Big O logo of OSU

As a retired Ohio State University professor and 17-year homeowner in Columbus’ University District, I have encountered the steadily increasing numbers of undergraduate and graduate student renters for years. This year, my wife and I interact with our student neighbors and other students (especially those walking their friendly pandemic dogs) we encounter on our regular evening walks. When we wear our matching “Octo-Hug” T-shirts, many students express their enthusiasm and compliments! These interactions create powerful impressions. (This essay follows and is supported by my https://columbusfreepress.com/article/decline-once-vital-neighborhood-columbus%E2%80%99-university-districthttps://columbusfreepress.com/article/ohio-state-bigger-not-better.) 

Beginning with the eight young women who live next door, all science and engineering majors, and a similar group directly across the street, we often chat. They are responsible young citizens, serious students, who delight in learning that their neighbors are retired from OSU. They are pleased to learn that one of us is a former professor of history and English, and both of us are interested in their activities, supportive, and ready to help if needed.  

OSU does not prepare them for their off-campus rentals and their location. Underscoring OSU’s long-term irresponsibility, they have many questions about relevant laws, tenants’ rights, landlords’ legal responsibilities, and expectations for their own civic and civil conduct. They are both surprised and unsurprised when we tell them that long-time residents have asked the university for years to provide basic education rather than meaningless slogans about “the Residential Experience” and “One University District.” 

Two days after our first conversation with one next door student while she and her mother were moving her belongings in, three of them knocked on our door with a platter of brownies they baked for us. They wanted to know the rules about trash pick-up days and what can go in the recycle bins. We share extra space in our trash bins with them; eight have much more garbage than two.  
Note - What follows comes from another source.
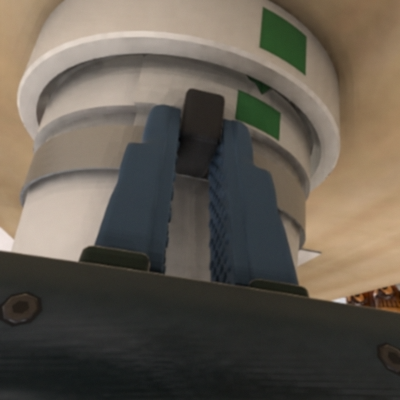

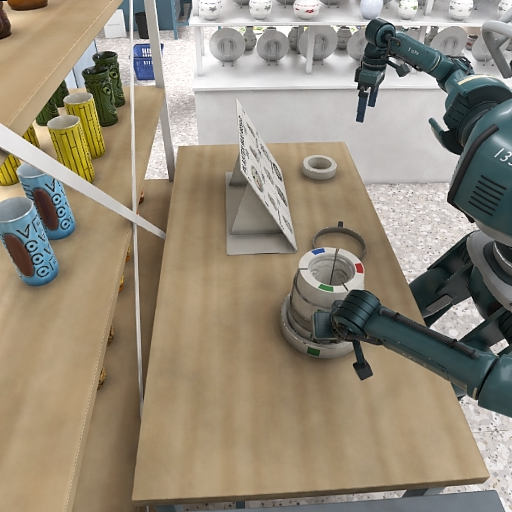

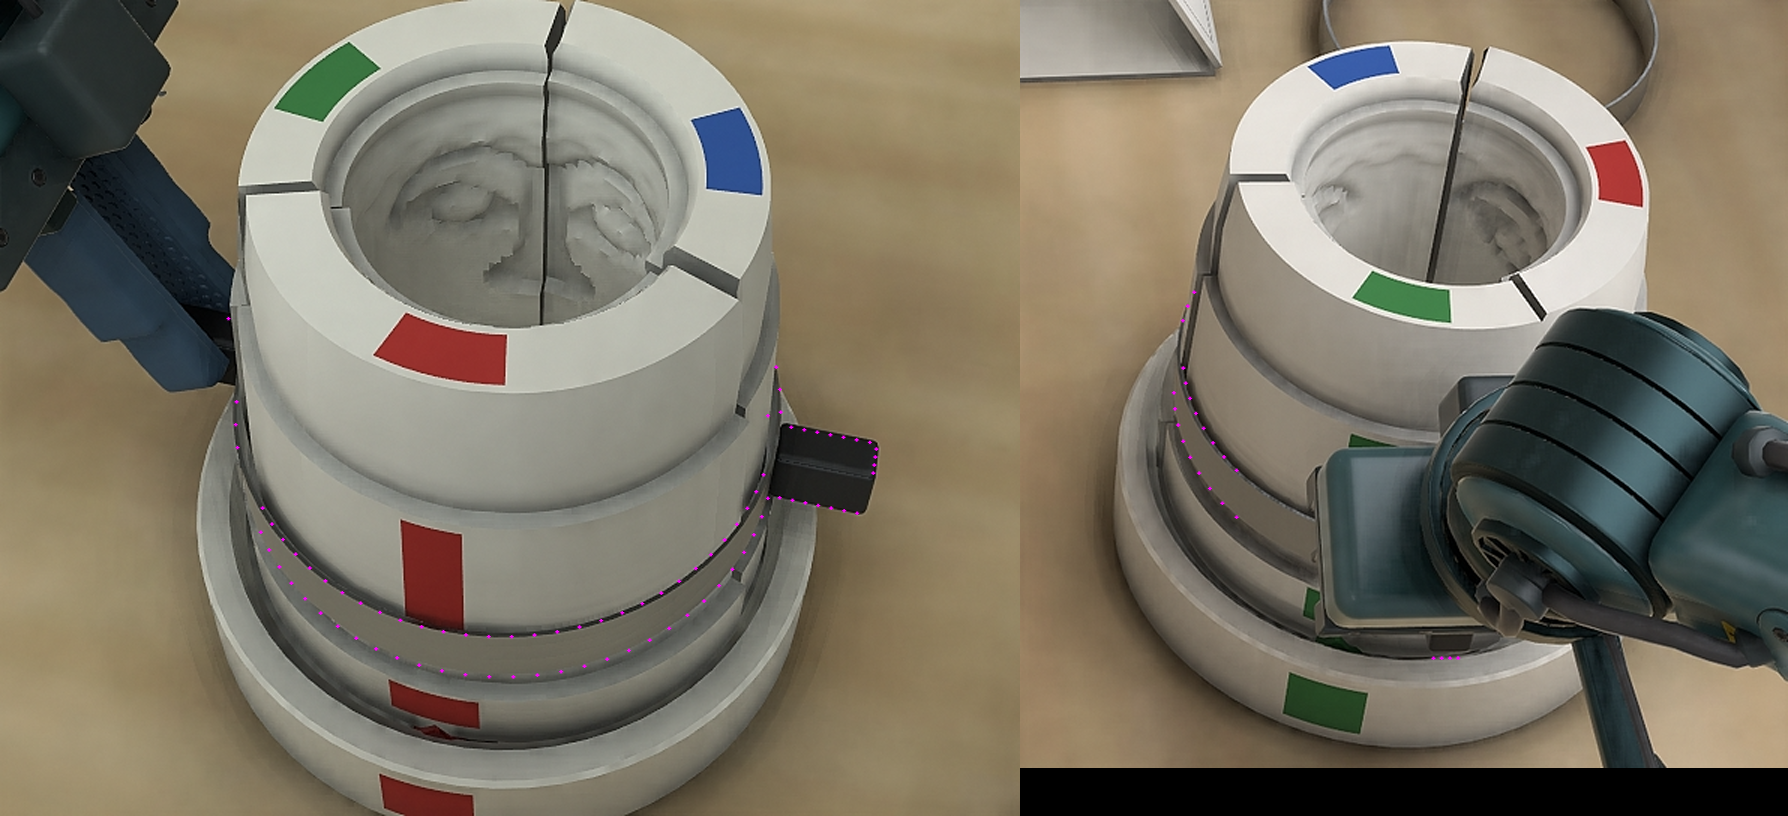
We advise students about Columbus’ laws and ordinances regarding safety, parking, noise and crowd limits, drinking, bicycles, scooters, and the like. We inform them about their landlords’ responsibilities and liabilities, and their rights. Despite requests from remaining owner-occupiers and students themselves for decades, OSU’s Office of Student Life does not address these issues.  

OSU’s own ratings by students of their landlords and property management companies regularly document the largest companies (NorthSteppe, Hometeam, and Buckeye) having the lowest ratings; online sites list the many complaints filed and declared. Student Life does not communicate these facts. However, it touts on its website the owner of the worst of these companies, Michael Stickney of NorthSteppe Realty, as a valued asset. Stickney, in turn, presents himself as if his properties are a part of the university. OSU makes no effort to correct that misrepresentation, perhaps because he has donated at least $5 million dollars to the university. 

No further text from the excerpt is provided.